9/3/23

We’re reading through Revelation along with NT Wright’s Revelation for Everyone. These notes include discussions of topics of additional interest and attempt connections with more Old Testament material.

This is a passage dense with references to the Old Testament.  

The scroll with writing on both sides is almost certainly a continuing reference to Ezekiel 2. There, we find a throne room scene as we did in Revelation 4, and Ezekiel receives the command to eat the scroll and become a watchman, to warn the Israelites that judgment is coming. This reference, like many earlier in Revelation points to a prophecy (some others point to narratives or Psalms) of God’s judgment of rebellious Israelites and the preservation of a remnant who will serve Him.  

The last chapters of Daniel contain several references to sealing up a scroll until the end. It appears this passage is picking up where Daniel left off. It is now time to open the scroll.

Daniel 12 prophesies a scenario that sounds a lot like Revelation:

         “At that time Michael,

the great prince who watches over your people,

will arise.

 

There will be a time of distress

unlike any other from the nation’s beginning

up to that time.

 

But at that time your own people,

all those whose names are found written in the book,

will escape.

 

Many of those who sleep

in the dusty ground will awake—

some to everlasting life,

and others to shame and everlasting abhorrence.

 

But the wise will shine

like the brightness of the heavenly expanse.

And those bringing many to righteousness

will be like the stars forever and ever. 

“But you, Daniel, close up these words and seal the book until the time of the end. Many will dash about, and knowledge will increase.”
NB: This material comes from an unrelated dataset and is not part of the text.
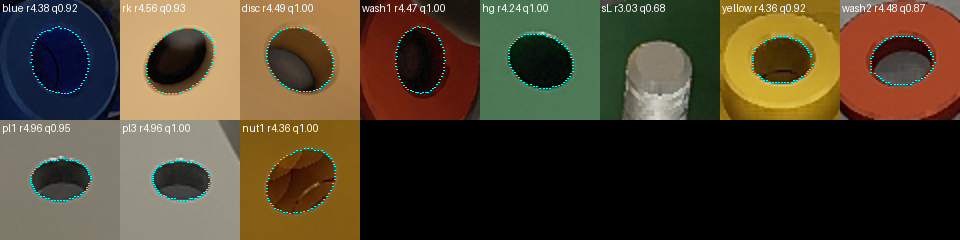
Judah is first associated with the lion in Genesis 49, Jacob’s blessing of his sons. Isaiah 11’s “root of Jesse” (David’s father) becomes “the root of David” here, likely to emphasize Jesus’ right of kingship. Instead of seeing a lion, however, John sees a sacrificed lamb.
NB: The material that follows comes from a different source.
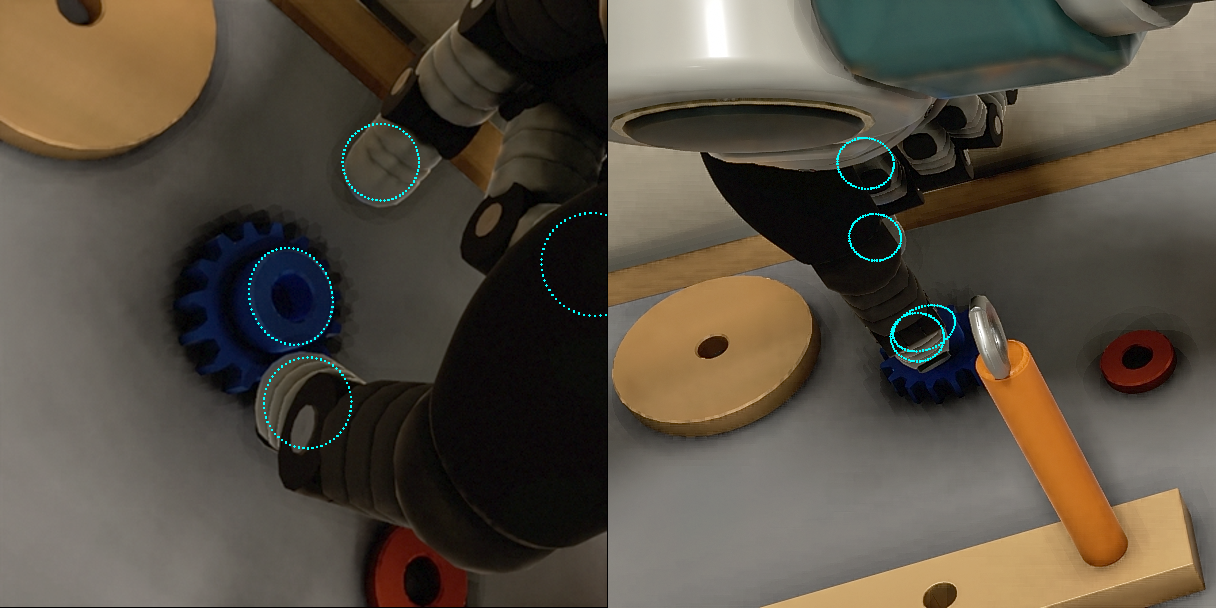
To this point in Revelation, we’ve seen the crystal sea, analogous to the laver in the Tabernacle and bronze sea in the Temple; the four creatures, possibly linked to the two cherubim on the curtain to the most holy place + two cherubim on the ark of the covenant; and the seven lampstands related to the Tabernacle/Temple lampstand. Here in Revelation 5, we find the sacrificed lamb and elders with golden incense bowls, “which are the prayers of the saints.” The gold incense altar, which produced smoke that obscured the curtains and most holy place behind, has here become a symbol of personal relationship – held in the hand and containing prayers to God.  
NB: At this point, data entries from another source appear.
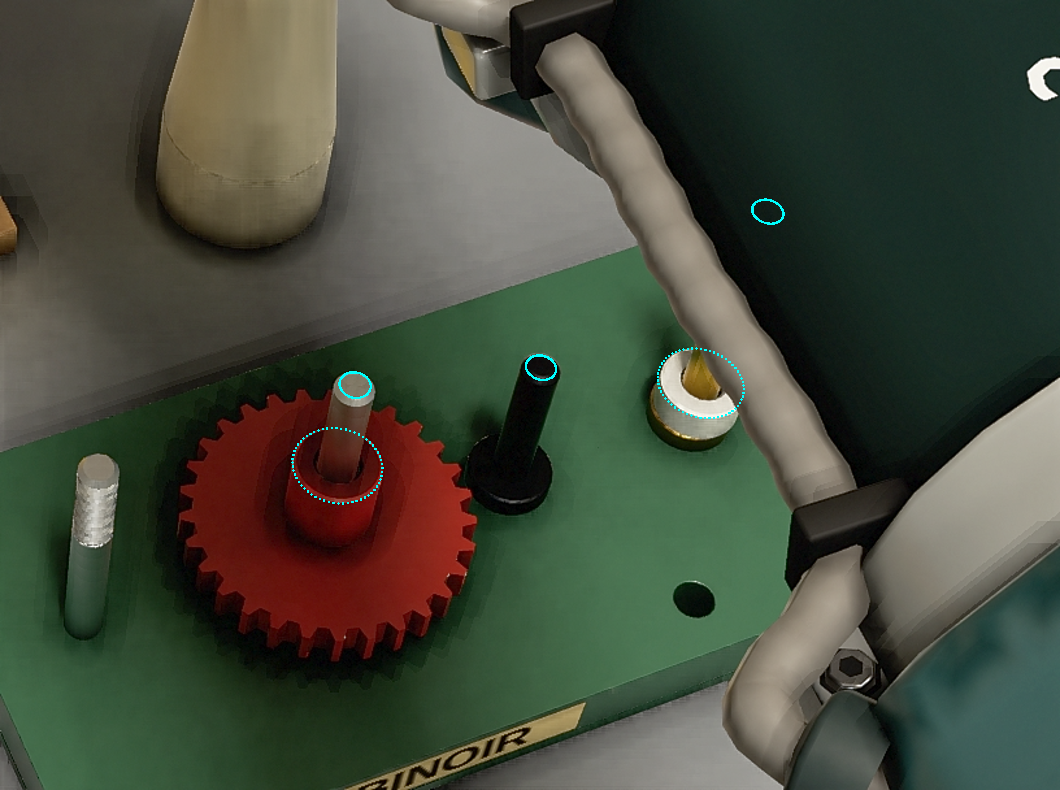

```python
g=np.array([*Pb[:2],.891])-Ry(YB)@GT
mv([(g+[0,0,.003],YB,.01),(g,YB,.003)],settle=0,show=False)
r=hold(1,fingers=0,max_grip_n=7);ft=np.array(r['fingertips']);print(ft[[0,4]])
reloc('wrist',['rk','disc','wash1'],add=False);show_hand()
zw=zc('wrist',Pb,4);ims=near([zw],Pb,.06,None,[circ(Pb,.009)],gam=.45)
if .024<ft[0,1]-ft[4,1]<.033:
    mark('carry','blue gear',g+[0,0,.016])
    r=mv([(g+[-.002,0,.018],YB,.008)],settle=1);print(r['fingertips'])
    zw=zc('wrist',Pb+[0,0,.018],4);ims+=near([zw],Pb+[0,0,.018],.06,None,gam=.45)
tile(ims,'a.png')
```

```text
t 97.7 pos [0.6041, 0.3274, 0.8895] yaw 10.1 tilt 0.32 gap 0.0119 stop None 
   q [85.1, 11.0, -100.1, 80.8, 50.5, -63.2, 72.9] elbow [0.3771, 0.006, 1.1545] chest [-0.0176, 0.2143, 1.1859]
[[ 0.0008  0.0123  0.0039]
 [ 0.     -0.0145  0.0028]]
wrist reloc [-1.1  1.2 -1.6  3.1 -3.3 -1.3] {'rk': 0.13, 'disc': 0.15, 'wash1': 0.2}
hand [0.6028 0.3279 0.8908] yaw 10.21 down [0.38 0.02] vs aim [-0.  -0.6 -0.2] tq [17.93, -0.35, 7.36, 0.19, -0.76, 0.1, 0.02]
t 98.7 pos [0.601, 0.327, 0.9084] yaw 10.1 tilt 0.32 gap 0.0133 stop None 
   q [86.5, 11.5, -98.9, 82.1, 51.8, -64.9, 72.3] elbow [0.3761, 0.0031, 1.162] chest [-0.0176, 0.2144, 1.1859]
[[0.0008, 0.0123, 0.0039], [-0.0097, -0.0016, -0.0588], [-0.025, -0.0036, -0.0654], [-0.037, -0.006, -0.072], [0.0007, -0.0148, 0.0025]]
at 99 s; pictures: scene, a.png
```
In his Revelation commentary, Craig S. Keener has good insight into the significance of the two-sided scroll and the seals:

Most ancient people wrote on only one side of a scroll, generally the “front” (the recto, whose fibers lay horizontally, hence making writing easier). They usually employed the back (the verso) only if they ran out of space on the front. The scroll in the present text (recalling the scroll containing judgments in Ezek. 2:10…) clearly has a lot to say. Then the scroll’s user would roll the scroll up, tying it shut with a thread or, in legal documents meant to prevent tampering, several threads. Legal documents normally closed by listing witnesses, usually about six in number. Such documents were normally sealed shut with hot wax over the threads that tied the scroll closed; then witnesses would press their personal seals (usually from signet rings) into the hot wax, making an impression that matched their distinctive seal and attested that they were the witnesses. No one could open the scroll without breaking the hardened wax seals that held the threads in place, and no one could replace such seals without the witnesses’ rings; hence no one could tamper with the legal document until it was time to publicly open it. While the witnesses remained alive, one could also recall them to testify to the validity of their seals, though the seals in Revelation can hardly be fabricated (6:1–17). Seals reserved the contents of a document for its rightful recipient and authenticated the document with witnesses who attested it.